Friday, March 4, 2016

Featured Photographer: Jack Sorokin


"I love to work with people and stories. Documentary photography is the perfect medium for doing so. During the protests I got to navigate the experience for myself as it was occurring. I was able to see it with my own eyes, not there someone else lens. It allowed me to bring my own perspective of the story.

  Being a photographer during the protests in Baltimore last spring was a profoundly life changing experience. As a resident of Baltimore at the time, living only a mile down the road from where much of the protesting occurred, I saw my own city and community change over night. It was compelled to take part in whatever way I could. I found my photographing and filming of the protests to be a natural and effective way for me to support the movement. I saw plenty of other photographers there from all the major news outlets, but they seemed to be interested in tragedy, fear, and destruction rather than the healing, compassion, and over-whelming sense of community happening.
  The news outlets were only showing the destruction. They would wait with their cameras off until a fight broke out or someone was yelling angrily. What I saw was a city that has been riddled with fear, violence and distrust (especially between races) all of the sudden come together and show an incredible amount of compassion and empathy for each other.
  Most people were perfectly fine being photographed. The protesters wanted to bring attention to the issues that caused the death of Freddie Gray and other social injustices occurring in our city. I think they were also aware that most of the country was seeing a very different picture from the news outlets than what we were seeing on the ground.
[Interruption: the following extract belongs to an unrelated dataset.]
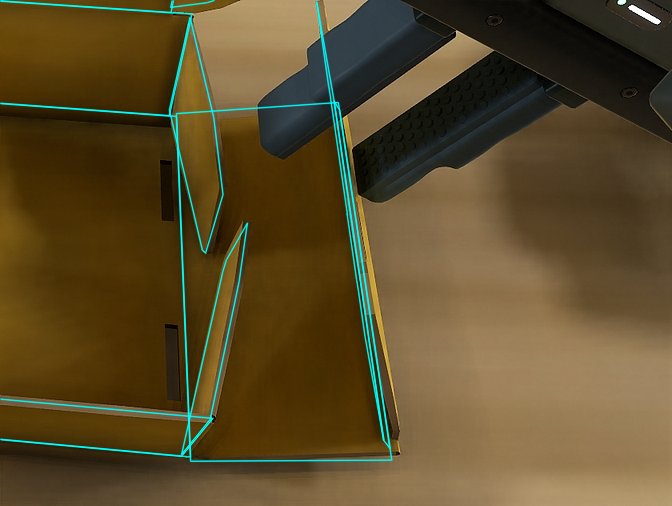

They welcomed my point of view.

  During the day the protesting was very heated and intense, but largely peaceful. At night most people left because we all knew that at night people who wanted to incite more violence and chaos would be likely to start something. I did however document a small protest on my own block one night. Some local musicians who lived a few houses down from me started playing outside and asking people to join around as the curfew set in. Eventually over 50 people were outside dancing in the street. The message was “Don’t be afraid to come outside.” It was a powerful message because before all this happened my block was not much of a neighborhood. It was always empty, I knew none of my neighbors, and I had been mugged there only a few weeks before. It didn’t feel like a community. After this little protest on our block we all knew each other, and we felt empowered together.

  For me, the most important part of photographing the protests is the portraits. I love the image of the young man yelling into the microphone, his fierce passion embodies the earnest frustration a lot of people were crying out about. At the end of the day I hope the number of people arrested, cars burned or buildings looted doesn’t represent these events… It is the people involved that embody this movement."